Petros Vouvaris

Issues of Melodic Structure in Nikos Skalkottas’s Post-Tonal Music

Research interest in issues of melodic structure in post-tonal music has been rather limited. Basing their theoretical premises on the notion of octave equivalence, most methodological tools that pertain to the analysis of post-tonal music seek to account for its pitch-class structure, largely overlooking such foreground phenomena as the registral distribution of its specific pitch content.
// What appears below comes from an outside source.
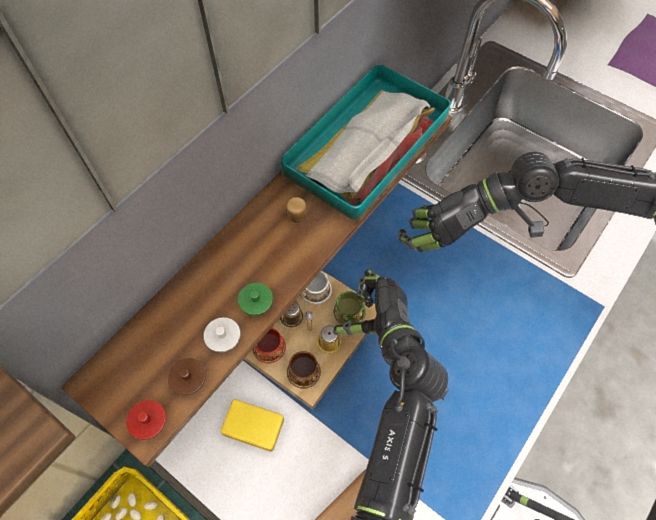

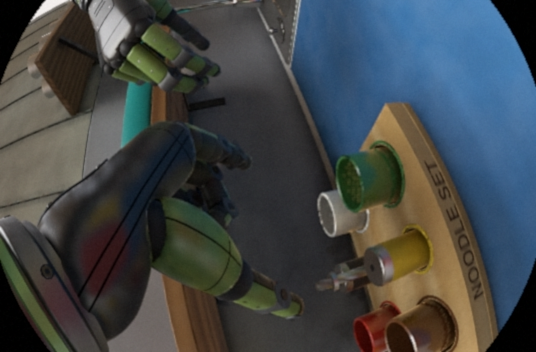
This disinterest may be attributed to the relative absence and/or inconsistency of surface linearity that comply with the commonplace commitment of many researchers to a ‘contrarian’ perspective (Huron 2006), rendering the matter of melody construction in post-tonal music implicitly moot.  However, the textural priority of melody over its accompanying counterparts remains a salient feature of works that customarily fall under the rubric of early modernism.  Particularly in the case of Nikos Skalkottas, the dispersed pitch content of his clearly delimited and conspicuously projected melodic structures often appears so balanced as to imply linear continuities underneath the registrally fragmented surface. Through the case-study analyses of the diachronically and synchronically articulated thematic melodies of such works as the Second Piano Suite, the Octet for Wind Instruments, the Violin Concerto, and the works for string duo, the proposed paper aims at investigating the pertinent musical attributes that
evince the resemblance of the associative middleground of Skalkottas’s thematic melodies to prolongational structures commonly associated with tonal melodic lines. Towards this goal, the adopted methodological background adapts the premises of auditory scene analysis in the assessment of implied polyphony in Baroque music (Davis 2006) to the prerequisites of the post-tonal idiom.